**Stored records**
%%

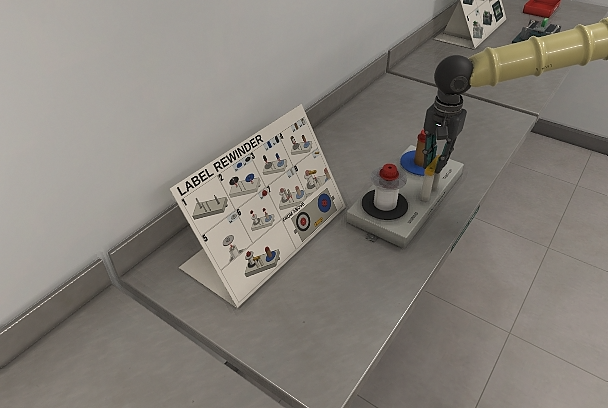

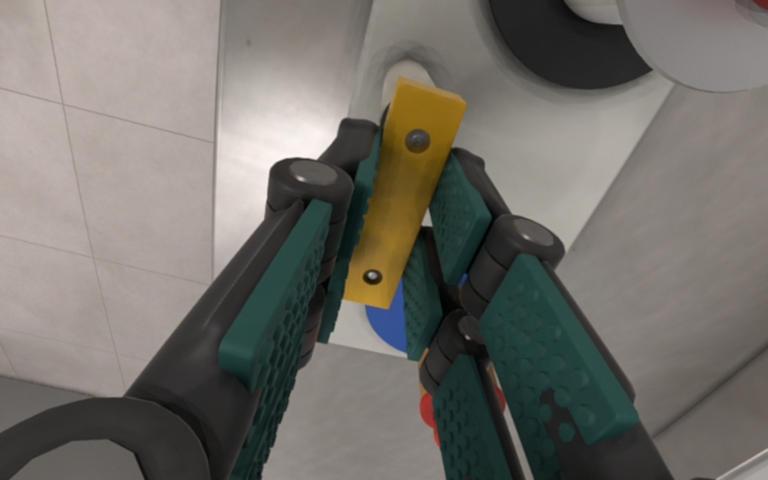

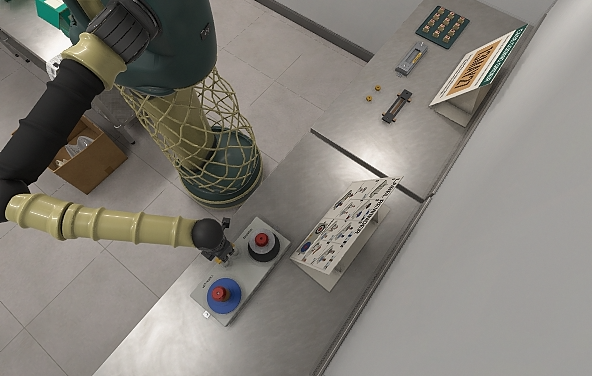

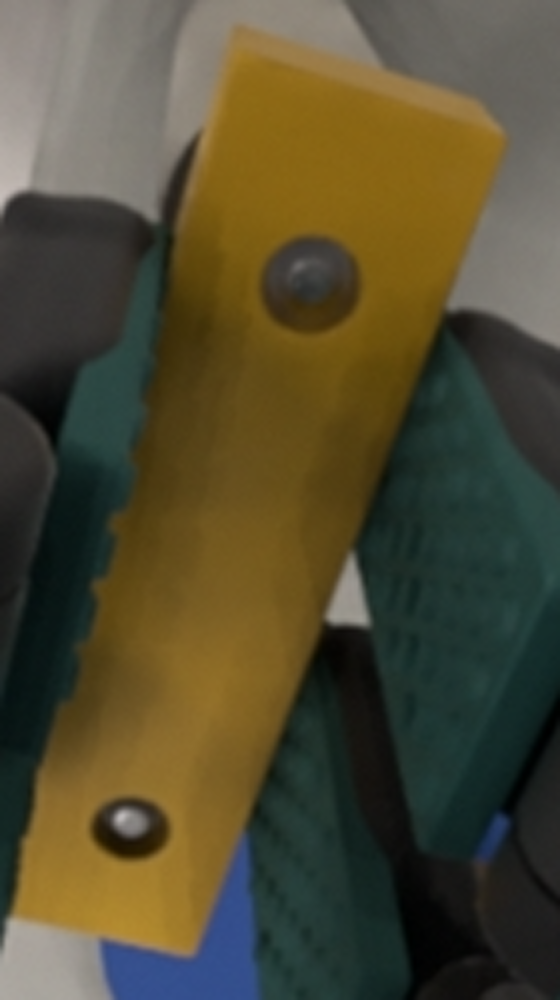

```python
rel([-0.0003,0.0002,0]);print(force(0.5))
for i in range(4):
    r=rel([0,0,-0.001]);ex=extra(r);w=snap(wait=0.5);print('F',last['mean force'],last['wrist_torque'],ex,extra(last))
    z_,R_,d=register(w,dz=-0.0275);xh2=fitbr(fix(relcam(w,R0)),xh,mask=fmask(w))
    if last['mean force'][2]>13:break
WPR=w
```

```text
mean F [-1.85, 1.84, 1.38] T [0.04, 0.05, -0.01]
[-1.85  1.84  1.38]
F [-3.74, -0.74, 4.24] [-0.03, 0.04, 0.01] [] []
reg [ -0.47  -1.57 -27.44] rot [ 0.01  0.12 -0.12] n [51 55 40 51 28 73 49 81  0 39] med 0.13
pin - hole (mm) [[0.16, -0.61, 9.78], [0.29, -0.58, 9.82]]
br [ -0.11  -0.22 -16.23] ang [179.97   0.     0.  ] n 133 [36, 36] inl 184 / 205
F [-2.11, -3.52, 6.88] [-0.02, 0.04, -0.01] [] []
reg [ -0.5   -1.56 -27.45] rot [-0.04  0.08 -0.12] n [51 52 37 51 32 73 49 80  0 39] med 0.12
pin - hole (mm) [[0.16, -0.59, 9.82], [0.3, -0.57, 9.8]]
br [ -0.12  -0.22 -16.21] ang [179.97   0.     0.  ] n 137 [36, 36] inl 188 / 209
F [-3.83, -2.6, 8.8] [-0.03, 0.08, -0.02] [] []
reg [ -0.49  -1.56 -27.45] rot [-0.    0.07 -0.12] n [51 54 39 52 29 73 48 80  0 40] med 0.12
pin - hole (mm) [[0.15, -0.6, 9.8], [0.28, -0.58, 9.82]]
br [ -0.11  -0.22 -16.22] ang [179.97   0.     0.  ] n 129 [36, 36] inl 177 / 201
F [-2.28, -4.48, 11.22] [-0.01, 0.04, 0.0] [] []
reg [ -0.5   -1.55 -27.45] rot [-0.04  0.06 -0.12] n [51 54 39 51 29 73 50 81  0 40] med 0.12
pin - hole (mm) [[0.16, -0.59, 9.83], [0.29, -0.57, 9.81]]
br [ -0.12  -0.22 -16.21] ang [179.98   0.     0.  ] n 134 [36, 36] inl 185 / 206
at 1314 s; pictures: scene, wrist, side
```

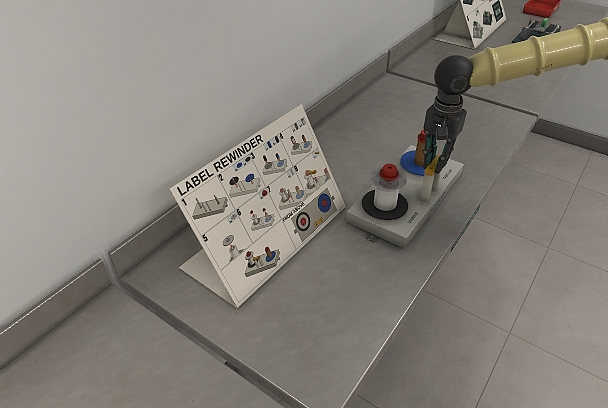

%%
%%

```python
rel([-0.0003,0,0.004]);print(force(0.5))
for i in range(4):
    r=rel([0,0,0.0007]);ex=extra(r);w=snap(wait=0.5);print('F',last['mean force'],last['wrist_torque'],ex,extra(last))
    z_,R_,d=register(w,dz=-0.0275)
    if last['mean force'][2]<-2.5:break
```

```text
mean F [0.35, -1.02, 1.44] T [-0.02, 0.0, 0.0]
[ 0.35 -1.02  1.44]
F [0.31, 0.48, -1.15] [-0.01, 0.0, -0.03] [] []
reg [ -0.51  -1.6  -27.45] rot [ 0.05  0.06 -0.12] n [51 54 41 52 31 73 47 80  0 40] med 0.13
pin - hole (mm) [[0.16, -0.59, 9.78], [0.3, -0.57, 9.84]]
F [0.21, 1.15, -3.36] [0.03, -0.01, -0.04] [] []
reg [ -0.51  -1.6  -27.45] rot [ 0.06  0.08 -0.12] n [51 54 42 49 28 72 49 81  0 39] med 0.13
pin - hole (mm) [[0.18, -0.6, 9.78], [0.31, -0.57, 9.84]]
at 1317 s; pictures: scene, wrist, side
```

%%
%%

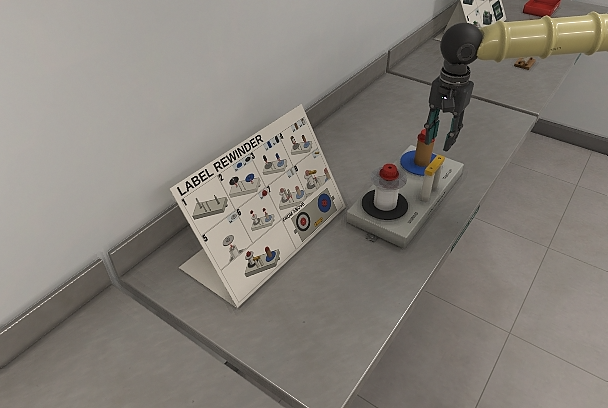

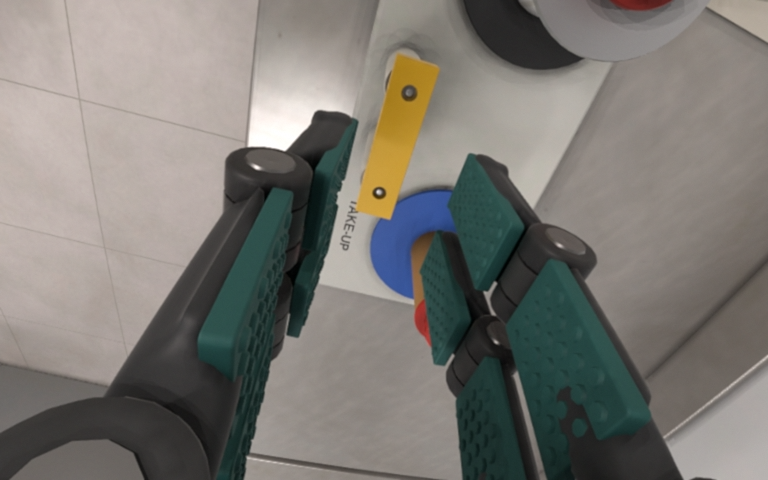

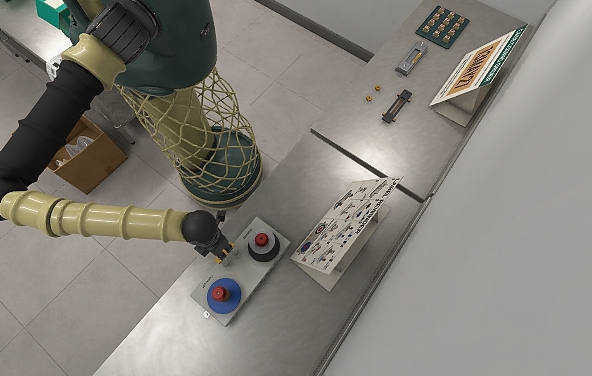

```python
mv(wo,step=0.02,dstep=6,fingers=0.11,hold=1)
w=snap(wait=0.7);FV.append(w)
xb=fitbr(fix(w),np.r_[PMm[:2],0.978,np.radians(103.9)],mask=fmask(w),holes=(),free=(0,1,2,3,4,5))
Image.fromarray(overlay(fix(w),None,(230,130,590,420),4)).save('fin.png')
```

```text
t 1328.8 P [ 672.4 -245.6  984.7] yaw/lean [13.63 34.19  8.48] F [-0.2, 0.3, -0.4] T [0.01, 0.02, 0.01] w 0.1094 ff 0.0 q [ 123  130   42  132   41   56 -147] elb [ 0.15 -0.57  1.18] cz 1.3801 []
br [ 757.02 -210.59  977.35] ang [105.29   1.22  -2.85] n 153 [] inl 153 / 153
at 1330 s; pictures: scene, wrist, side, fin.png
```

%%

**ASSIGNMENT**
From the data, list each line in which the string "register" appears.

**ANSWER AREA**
    z_,R_,d=register(w,dz=-0.0275);xh2=fitbr(fix(relcam(w,R0)),xh,mask=fmask(w))
    z_,R_,d=register(w,dz=-0.0275)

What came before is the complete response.